On the other hand, when the light spot is in a position where downward 
magnetization is reversed to upward magnetization as shown in (b) of FIG. 
7, the distributions of the light intensity on the two-division 
photodetectors 68 and 69 are as shown in (b) and (e), respectively, of 
FIG. 10. Each distribution has two peaks on the positive side and the 
negative side, centering around the Y axis, of the X axis. The peak on the 
negative side is larger in (b) of FIG. 10, and the peak on the positive 
side is larger in (e) of FIG. 10. If this is the case, a signal of 
(68-2)-(68-1) is obtained from the differential amplifier 70, i.e., a 
signal of a negative value is obtained. On the other hand, a signal of 
(69-2)-(69-2) is obtained from the differential amplifier 71, i.e., a 
signal of a positive value is obtained. In addition, a signal of 
(differential amplifier 71)-(differential amplifier 70) is obtained when 
the differential amplifier 72 differentially detects the output signals 
from the differential amplifiers 70 and 71. Consequently, a signal of a 
positive value is obtained as the edge detection reproduction signal 73. 

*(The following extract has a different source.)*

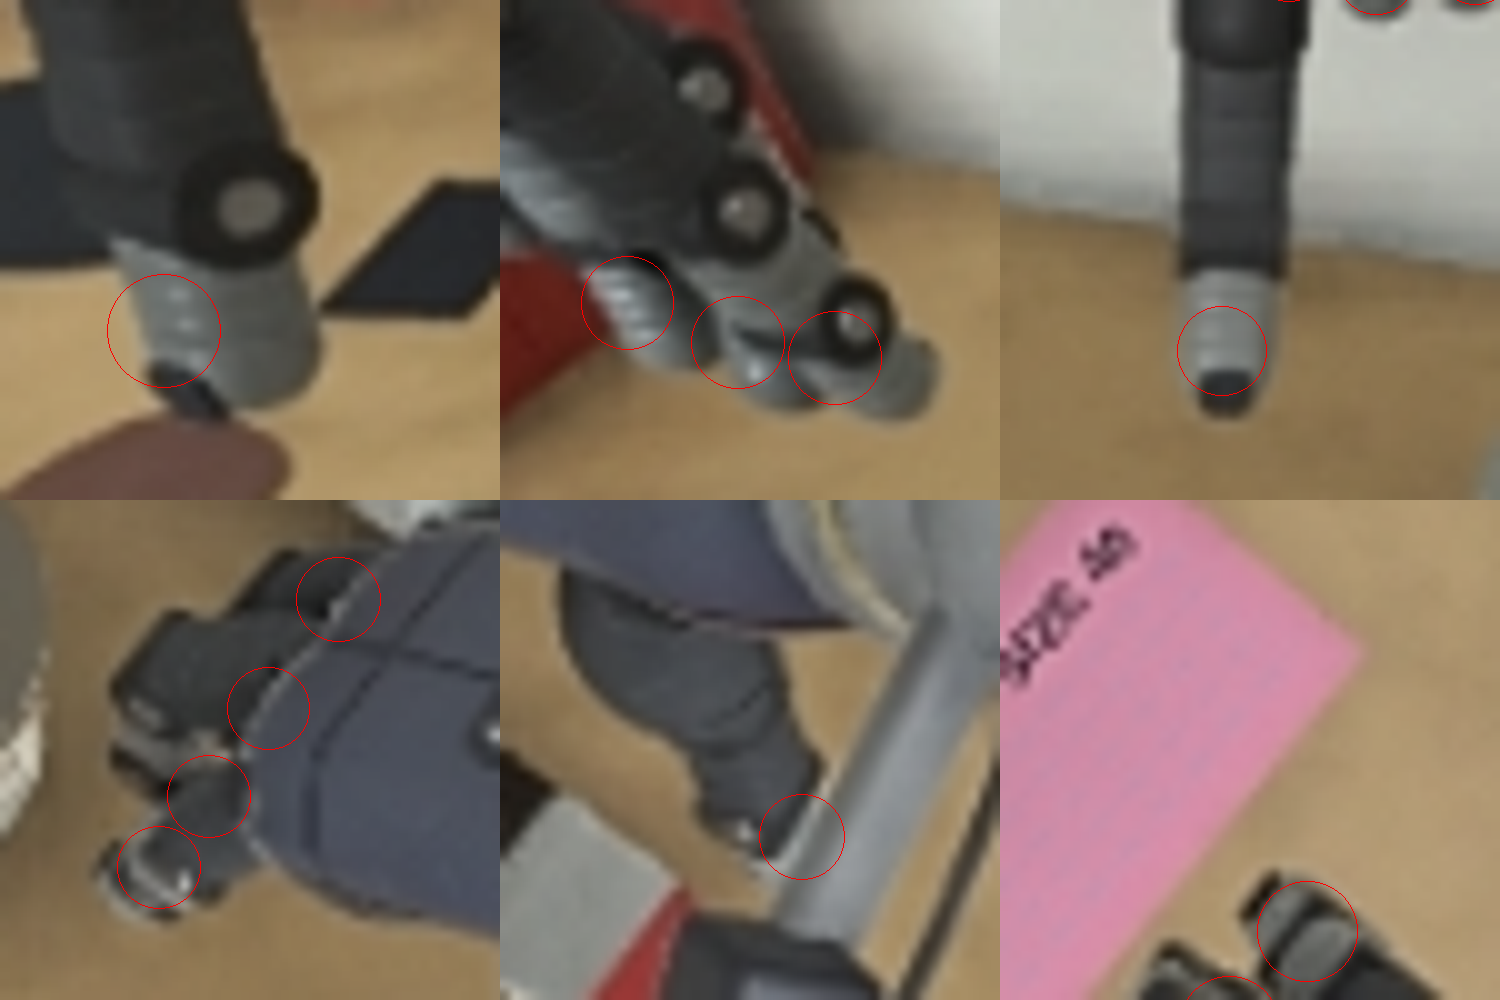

When the light spot moves from downward magnetization to upward 
magnetization in this manner, a peak signal of a positive value is 
obtained as the edge detection reproduction signal 73 in a position where 
the magnetizations are reversed. In contrast, when a light spot moves from 
upward magnetization to downward magnetization, a peak signal of a 
negative value is obtained by the same principle in a position where the 
magnetizations are reversed. In this method, the edge detection 
reproduction signal 73 is constantly 0 when magnetization in a light spot 
is uniform. When a magnetization boundary (magnetic wall) enters a light 
spot, a positive or negative peak signal is obtained. 
A practical information reproducing operation of this embodiment will be 
described below. FIG. 11A is a plan view when a light spot is irradiated 
on the magneto-optical medium 100. FIG. 11B shows the states of the 
individual magnetic layers of the magneto-optical medium 100 at that time. 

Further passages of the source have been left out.